It’s official: Texas now, by law, prohibits transgender youth from participating in school sports on the team properly aligned with their gender identity.

Texas House Bill 25, passed by lawmakers last fall during their third special session of the year and then gleefully and hatefully signed into law by Gov. Greg Abbott, went into effect this week, on Tuesday, Jan. 18.

HB 25 is one of the dozens of bills attacking transgender youth that swept through multiple state legislatures in 2021.

Lambda Legal Senior Staff Attorney, Shelly Skeen noted, “HB 25 targets and attempts to further marginalize an already vulnerable student population by denying transgender kids the many benefits and opportunities full and equal participation in interscholastic athletics provides. It not only excludes them from the leadership skills, teamwork, self-esteem, discipline, health benefits and camaraderie that sports offer, it also sets them apart from their peers each day at school, subjecting them to increased bullying and harassment, which is already all too pervasive in our schools.
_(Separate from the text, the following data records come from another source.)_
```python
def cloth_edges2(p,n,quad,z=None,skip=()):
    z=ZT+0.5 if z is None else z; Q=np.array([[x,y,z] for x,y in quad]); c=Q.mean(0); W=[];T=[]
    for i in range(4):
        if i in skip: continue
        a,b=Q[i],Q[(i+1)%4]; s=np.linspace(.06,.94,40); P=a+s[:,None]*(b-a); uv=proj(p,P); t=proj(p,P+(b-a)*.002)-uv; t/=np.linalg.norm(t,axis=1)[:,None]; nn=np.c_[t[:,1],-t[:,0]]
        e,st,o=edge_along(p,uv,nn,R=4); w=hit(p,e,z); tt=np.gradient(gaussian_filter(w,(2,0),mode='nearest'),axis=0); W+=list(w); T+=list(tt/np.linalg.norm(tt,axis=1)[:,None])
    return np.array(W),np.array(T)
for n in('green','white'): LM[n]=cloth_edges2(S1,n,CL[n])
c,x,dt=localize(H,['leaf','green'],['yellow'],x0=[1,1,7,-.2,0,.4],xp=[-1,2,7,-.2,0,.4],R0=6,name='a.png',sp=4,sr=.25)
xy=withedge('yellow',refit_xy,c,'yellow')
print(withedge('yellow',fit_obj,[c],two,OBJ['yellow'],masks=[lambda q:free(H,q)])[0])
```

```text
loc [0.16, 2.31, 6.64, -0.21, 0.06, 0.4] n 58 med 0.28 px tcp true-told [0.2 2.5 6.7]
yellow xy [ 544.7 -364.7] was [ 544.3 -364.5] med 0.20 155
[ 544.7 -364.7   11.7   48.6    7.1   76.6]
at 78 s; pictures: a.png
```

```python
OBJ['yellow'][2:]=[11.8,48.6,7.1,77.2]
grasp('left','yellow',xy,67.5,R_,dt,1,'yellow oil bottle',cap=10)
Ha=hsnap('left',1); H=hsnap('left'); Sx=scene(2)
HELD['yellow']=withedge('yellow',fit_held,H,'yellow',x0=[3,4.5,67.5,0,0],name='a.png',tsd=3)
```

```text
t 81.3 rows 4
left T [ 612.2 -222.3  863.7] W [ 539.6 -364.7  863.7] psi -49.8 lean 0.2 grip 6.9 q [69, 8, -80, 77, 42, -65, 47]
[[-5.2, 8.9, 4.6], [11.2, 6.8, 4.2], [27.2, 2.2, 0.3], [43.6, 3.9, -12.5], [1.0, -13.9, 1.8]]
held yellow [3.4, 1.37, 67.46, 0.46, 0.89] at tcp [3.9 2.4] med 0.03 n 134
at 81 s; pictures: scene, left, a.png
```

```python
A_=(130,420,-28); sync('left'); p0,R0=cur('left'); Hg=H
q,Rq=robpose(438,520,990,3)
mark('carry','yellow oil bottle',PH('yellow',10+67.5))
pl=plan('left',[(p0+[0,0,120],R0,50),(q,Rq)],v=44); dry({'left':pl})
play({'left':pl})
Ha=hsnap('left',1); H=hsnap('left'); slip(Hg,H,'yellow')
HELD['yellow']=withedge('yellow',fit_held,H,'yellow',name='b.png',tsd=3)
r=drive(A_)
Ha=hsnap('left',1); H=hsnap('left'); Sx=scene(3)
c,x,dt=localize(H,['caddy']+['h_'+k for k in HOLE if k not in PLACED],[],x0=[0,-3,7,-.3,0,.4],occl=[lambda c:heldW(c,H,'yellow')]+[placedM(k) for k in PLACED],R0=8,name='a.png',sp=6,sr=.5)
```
“No student in our state, or anywhere, should suffer such unfair and unequal treatment simply because of who they are,” Skeen included.

According to the Movement Advancement Project, Texas is now one of 10 states banning trans youth from participating in team sports.

Equality Texas calls the ban “cruel, dehumanizing, and harmful,” and noted that just the debate over the ban alone, characterized by increasingly hateful and false rhetoric, created an increase in bullying, calls to suicide hotlines and physical assaults, not to mention the effect of the actual ban itself.

And the American Psychological Association has registered its opposition to such bans:

“Transgender children vary in athletic ability, just as other youth do. There is no evidence to support claims that allowing transgender student athletes to play on the team that fits their gender identity would affect the nature of the sport or competition.

“A person’s gender identity is how each person perceives and describes their gender. This may or may not be consistent with the sex someone was assigned at birth. Gender identity is central to how children and adolescents perceive themselves. Requiring transgender youth to athletically compete in a manner conforming with their assigned sex at birth is the same as banning them from athletic competition entirely.

“There is ample evidence that an opportunity for adolescents to participate in sports results in positive outcomes, such as better grades, greater homework completion, higher educational and occupational aspirations and improved self-esteem. Transgender youth should have access to the benefits of sports, just as other children do.”